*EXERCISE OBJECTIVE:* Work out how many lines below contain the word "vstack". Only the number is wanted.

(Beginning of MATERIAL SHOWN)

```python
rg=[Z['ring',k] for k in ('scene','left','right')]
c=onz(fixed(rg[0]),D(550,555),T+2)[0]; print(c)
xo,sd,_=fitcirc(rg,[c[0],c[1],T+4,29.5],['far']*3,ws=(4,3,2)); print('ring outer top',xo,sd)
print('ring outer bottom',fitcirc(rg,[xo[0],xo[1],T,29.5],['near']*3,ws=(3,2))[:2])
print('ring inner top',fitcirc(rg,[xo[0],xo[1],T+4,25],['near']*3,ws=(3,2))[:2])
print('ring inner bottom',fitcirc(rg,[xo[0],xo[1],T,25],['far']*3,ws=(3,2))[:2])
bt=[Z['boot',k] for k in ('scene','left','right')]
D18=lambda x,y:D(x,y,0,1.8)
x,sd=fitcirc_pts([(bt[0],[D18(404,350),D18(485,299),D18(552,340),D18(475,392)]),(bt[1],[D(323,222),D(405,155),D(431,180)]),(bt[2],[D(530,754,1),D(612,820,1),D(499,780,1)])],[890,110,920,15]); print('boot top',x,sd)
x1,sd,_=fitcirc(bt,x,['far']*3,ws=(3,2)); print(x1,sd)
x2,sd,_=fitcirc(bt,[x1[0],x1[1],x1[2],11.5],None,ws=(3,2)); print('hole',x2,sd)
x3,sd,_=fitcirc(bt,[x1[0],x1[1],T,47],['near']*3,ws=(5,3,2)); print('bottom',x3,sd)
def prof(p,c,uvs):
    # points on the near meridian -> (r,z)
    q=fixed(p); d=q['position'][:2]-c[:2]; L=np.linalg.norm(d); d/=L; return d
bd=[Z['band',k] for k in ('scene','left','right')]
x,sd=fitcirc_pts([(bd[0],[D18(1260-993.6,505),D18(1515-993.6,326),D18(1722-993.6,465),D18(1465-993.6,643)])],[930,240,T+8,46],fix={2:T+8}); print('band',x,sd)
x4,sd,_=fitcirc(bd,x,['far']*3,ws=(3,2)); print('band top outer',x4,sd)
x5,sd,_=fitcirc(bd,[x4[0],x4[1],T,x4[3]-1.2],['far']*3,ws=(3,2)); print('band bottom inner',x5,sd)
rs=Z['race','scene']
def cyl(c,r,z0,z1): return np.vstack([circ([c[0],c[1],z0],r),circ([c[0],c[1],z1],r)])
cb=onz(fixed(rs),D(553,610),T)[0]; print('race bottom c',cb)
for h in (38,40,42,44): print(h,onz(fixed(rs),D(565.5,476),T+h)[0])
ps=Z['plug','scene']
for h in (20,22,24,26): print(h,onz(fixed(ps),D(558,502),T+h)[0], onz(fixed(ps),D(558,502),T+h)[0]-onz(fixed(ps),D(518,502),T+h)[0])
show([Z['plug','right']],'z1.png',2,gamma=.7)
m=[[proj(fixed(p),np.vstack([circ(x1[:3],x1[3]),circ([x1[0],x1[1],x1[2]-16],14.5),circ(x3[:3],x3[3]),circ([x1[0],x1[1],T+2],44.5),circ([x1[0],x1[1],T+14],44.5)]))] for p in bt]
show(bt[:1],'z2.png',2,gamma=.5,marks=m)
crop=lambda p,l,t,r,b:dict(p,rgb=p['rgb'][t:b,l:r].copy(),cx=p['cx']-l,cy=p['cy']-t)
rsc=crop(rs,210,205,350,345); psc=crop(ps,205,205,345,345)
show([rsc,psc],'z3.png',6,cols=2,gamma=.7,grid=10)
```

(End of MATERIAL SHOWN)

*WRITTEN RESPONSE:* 2